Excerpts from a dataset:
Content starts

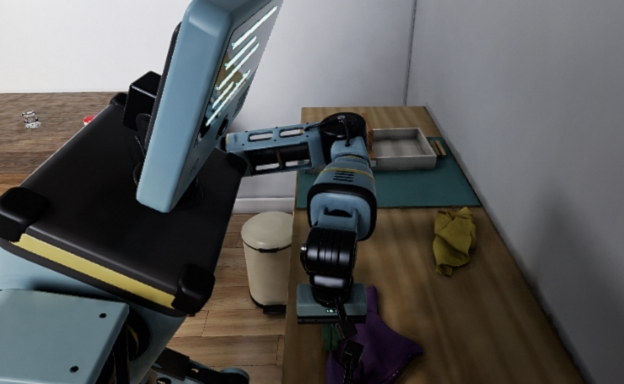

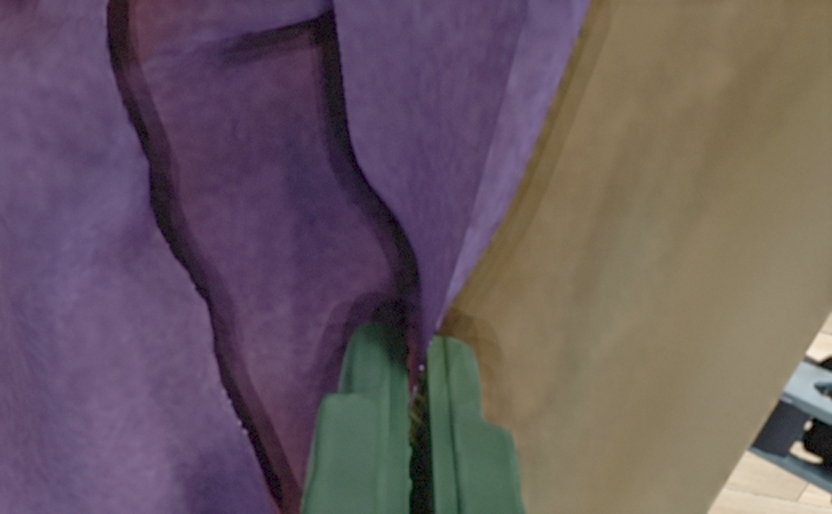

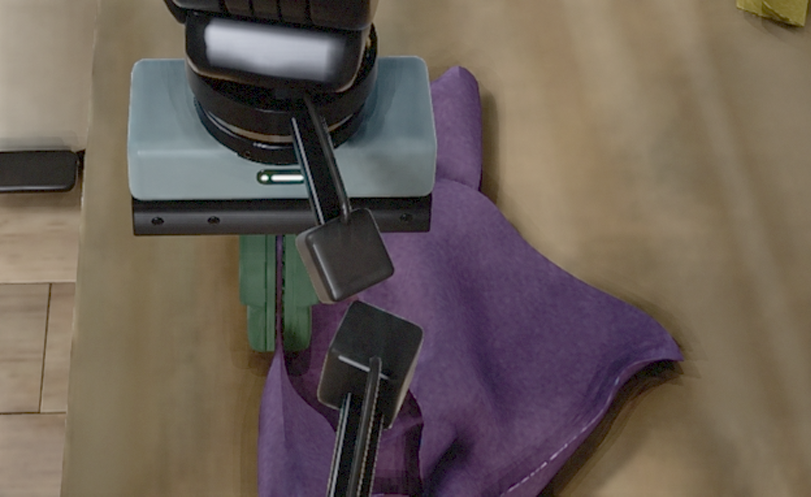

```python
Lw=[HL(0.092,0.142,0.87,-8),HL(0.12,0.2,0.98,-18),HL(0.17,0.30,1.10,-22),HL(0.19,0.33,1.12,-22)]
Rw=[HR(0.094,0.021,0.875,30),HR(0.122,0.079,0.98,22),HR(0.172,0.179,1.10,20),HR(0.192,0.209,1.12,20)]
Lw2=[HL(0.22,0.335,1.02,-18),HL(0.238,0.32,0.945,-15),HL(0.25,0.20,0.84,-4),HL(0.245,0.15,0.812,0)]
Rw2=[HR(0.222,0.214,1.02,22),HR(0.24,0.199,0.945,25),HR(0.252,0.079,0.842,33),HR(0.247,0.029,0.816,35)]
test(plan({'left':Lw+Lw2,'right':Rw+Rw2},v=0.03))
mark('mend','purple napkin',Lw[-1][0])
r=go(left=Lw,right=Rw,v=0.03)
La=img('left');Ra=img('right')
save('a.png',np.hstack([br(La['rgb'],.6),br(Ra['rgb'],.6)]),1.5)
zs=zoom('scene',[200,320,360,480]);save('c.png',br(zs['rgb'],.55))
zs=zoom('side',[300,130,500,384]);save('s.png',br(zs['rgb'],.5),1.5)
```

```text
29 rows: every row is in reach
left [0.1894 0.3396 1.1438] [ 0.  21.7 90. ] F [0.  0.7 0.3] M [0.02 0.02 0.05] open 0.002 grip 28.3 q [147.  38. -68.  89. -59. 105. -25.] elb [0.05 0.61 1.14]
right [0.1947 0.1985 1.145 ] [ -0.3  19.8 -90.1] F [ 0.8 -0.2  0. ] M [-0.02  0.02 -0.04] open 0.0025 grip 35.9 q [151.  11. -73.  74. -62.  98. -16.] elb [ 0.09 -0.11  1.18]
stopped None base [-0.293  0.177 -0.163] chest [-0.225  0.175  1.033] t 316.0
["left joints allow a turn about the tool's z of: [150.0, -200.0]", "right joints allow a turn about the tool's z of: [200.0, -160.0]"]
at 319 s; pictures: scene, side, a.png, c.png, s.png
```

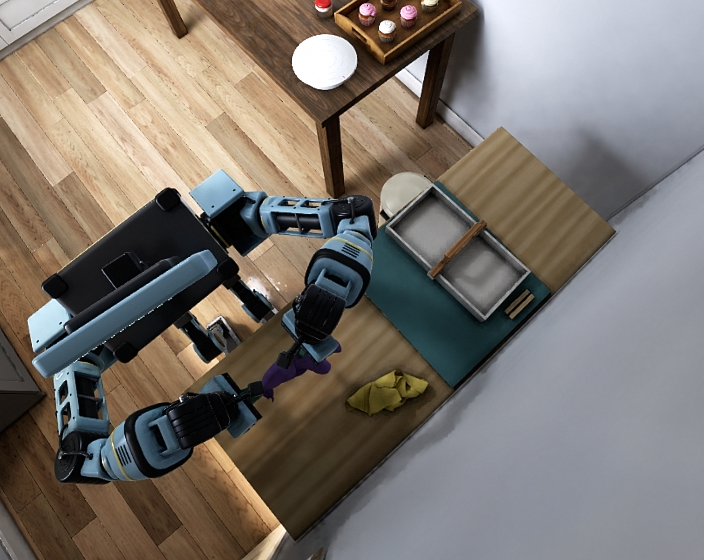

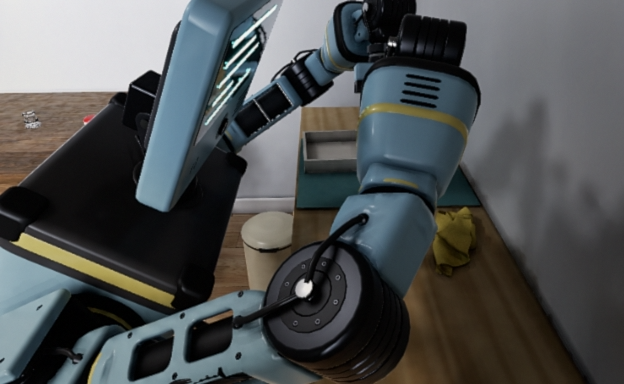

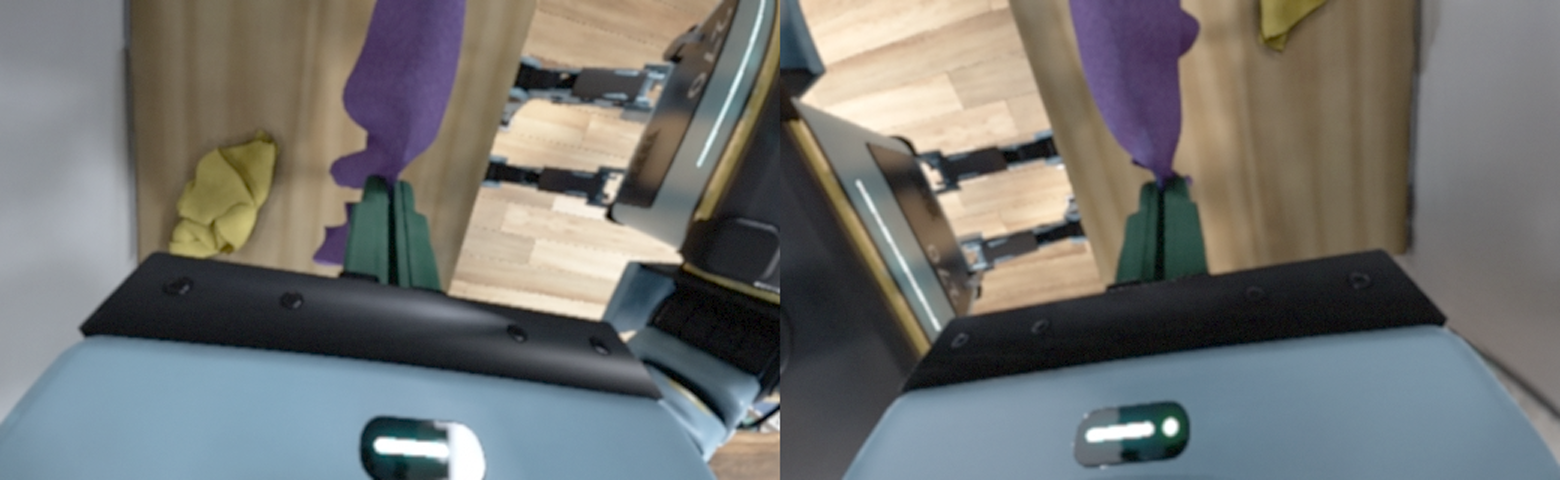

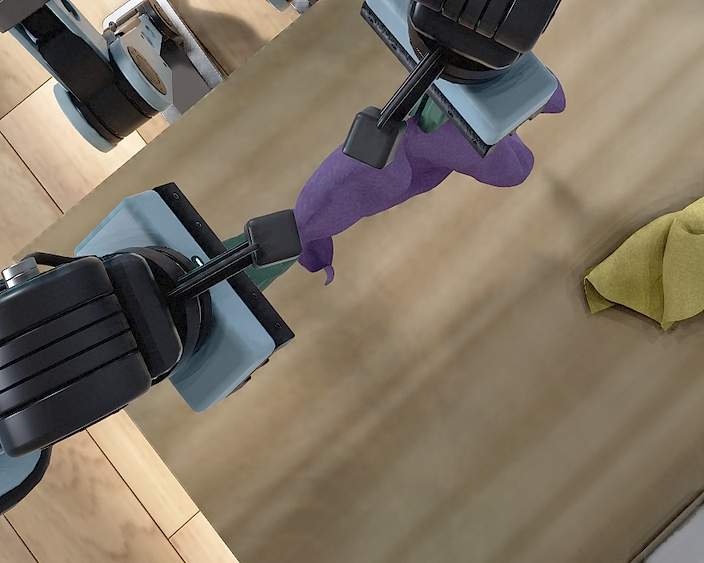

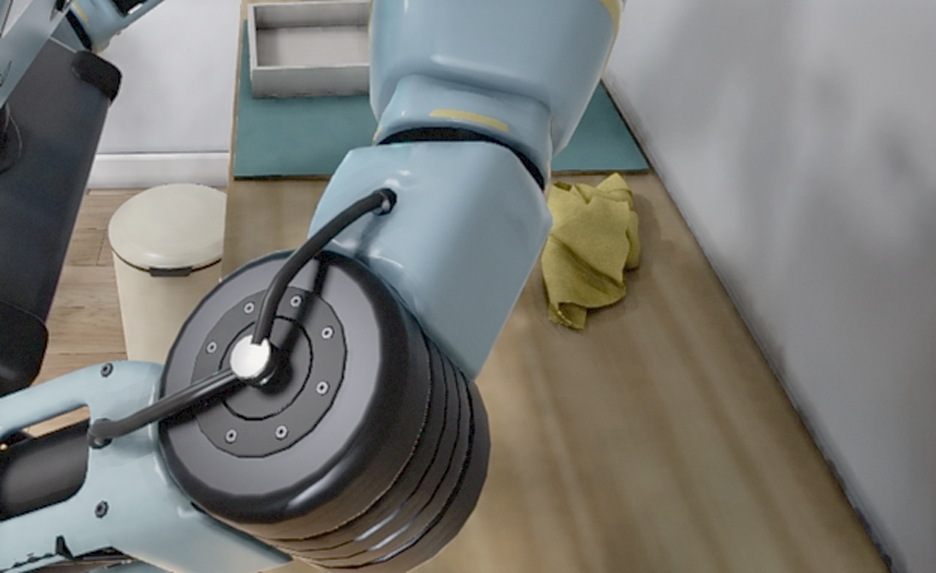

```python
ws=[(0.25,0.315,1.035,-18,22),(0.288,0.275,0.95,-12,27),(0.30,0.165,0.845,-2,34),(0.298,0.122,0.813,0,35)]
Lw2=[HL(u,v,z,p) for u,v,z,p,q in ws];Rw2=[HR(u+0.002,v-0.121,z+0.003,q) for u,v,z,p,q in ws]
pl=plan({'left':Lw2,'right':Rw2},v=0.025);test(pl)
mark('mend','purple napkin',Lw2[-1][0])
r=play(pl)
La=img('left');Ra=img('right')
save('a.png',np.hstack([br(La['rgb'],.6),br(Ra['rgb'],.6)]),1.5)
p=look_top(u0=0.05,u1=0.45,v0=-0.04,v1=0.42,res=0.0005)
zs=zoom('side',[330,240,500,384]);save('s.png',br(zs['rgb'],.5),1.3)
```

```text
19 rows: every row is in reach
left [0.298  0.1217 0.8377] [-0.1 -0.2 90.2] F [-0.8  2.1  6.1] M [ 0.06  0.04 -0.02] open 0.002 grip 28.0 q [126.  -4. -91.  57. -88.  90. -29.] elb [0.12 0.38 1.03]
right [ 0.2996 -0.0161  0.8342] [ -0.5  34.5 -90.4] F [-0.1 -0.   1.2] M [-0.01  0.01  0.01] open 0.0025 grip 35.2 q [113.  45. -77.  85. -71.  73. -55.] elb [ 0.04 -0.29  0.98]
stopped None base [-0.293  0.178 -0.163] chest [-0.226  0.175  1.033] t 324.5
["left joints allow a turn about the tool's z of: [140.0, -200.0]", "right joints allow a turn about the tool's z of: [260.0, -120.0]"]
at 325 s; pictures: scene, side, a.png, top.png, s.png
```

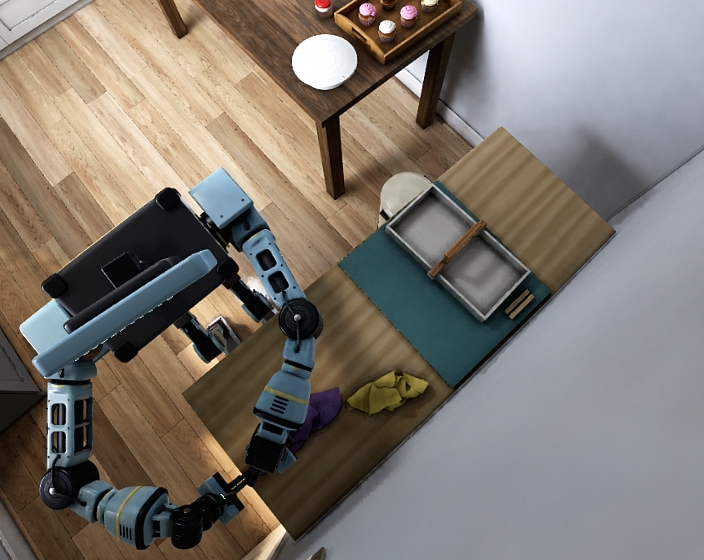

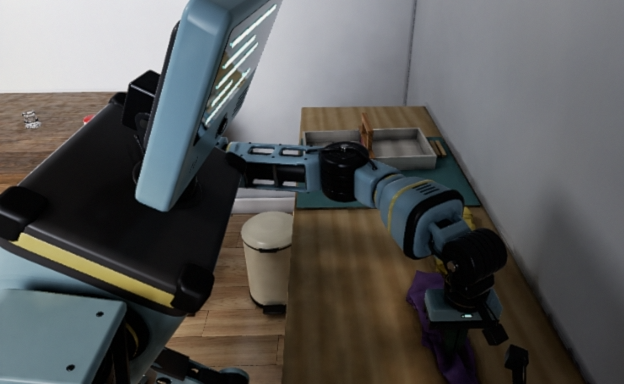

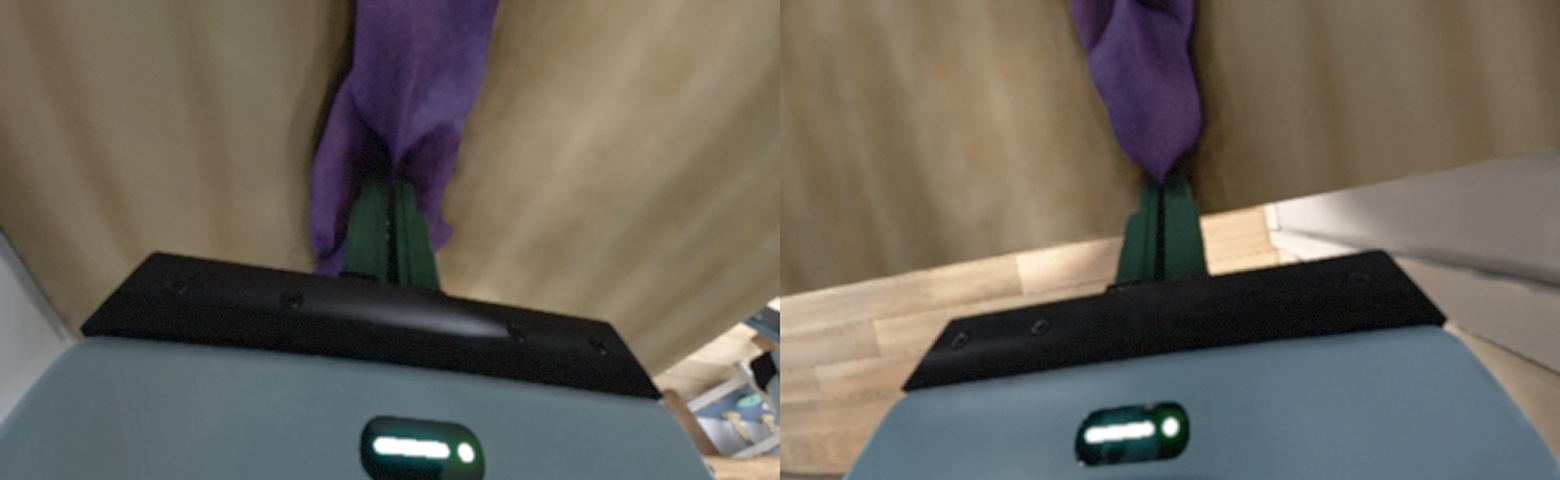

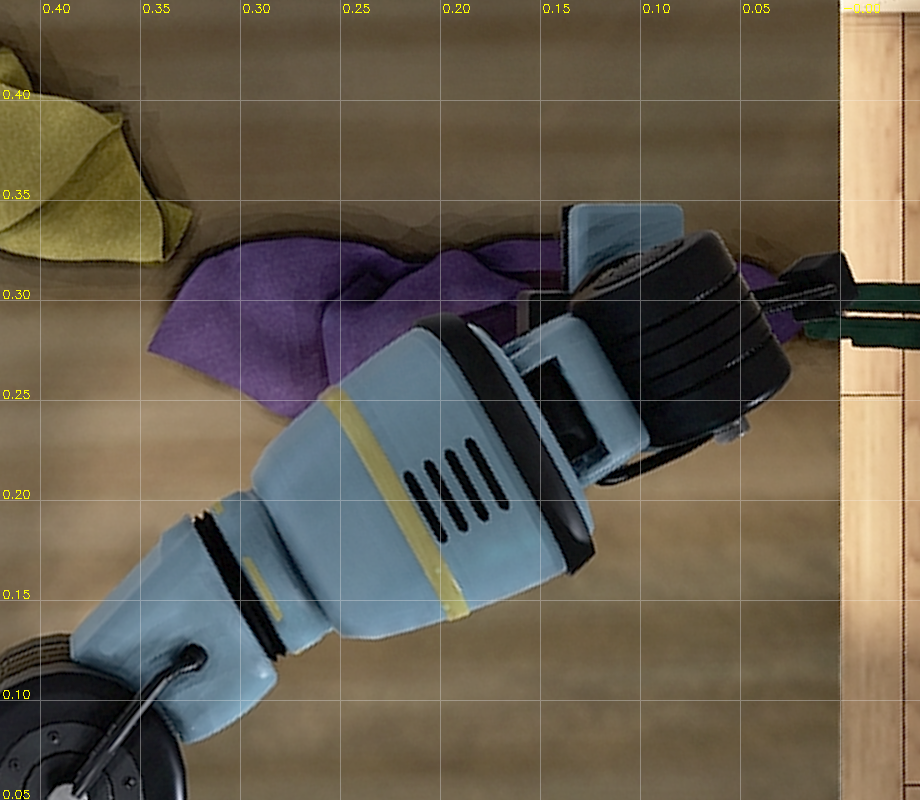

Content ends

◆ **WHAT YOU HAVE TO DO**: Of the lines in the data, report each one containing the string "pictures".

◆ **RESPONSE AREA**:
at 319 s; pictures: scene, side, a.png, c.png, s.png
at 325 s; pictures: scene, side, a.png, top.png, s.png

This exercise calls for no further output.